Baronetcy in the Baronetage of the United Kingdom

The Beecham Baronetcy, of Ewanville in the Parish of Huyton in the County Palatine of Lancaster, is a title in the Baronetage of the United Kingdom. It was created on 17 July 1914 for the Lancashire pill manufacturer Joseph Beecham.
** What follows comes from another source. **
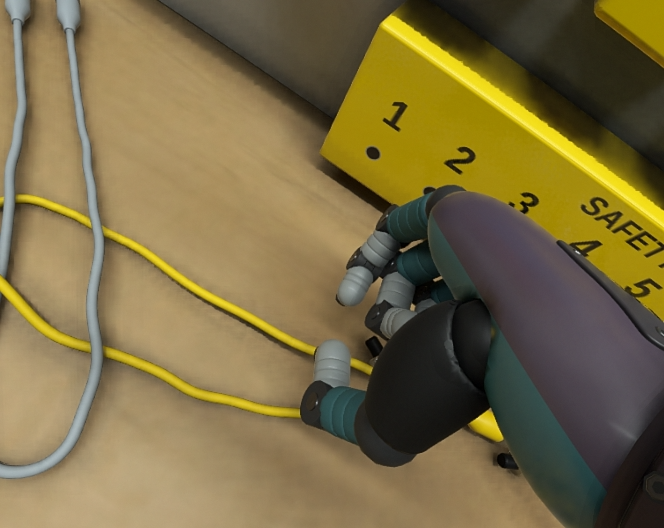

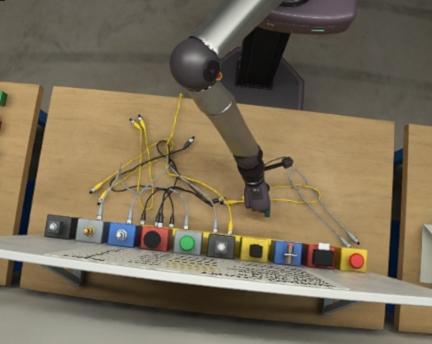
Joseph was succeeded by his eldest son, Thomas, a conductor who founded the London Philharmonic Orchestra in 1932.

The 4th and 5th Baronets were absent from the Official Roll and, As of 2023, the title is considered dormant.

==Beecham baronets, of Ewanville (1914)==
- Sir Joseph Beecham, 1st Baronet (1848–1916)
- Sir Thomas Beecham, 2nd Baronet (1879–1961)
- Sir Adrian Welles Beecham, 3rd Baronet (1904–1982)
- John Stratford Roland Beecham, presumed 4th Baronet (1940–2011), succeeded his father, the 3rd Baronet, but never appeared on the Official Roll as the 4th Baronet
- Robert Adrian Beecham (born 1942), succeeded his brother, the 4th Baronet, but has not appeared on the Official Roll as the 5th Baronet

The heir apparent is the present holder's son, Michael John Beecham (born 1972).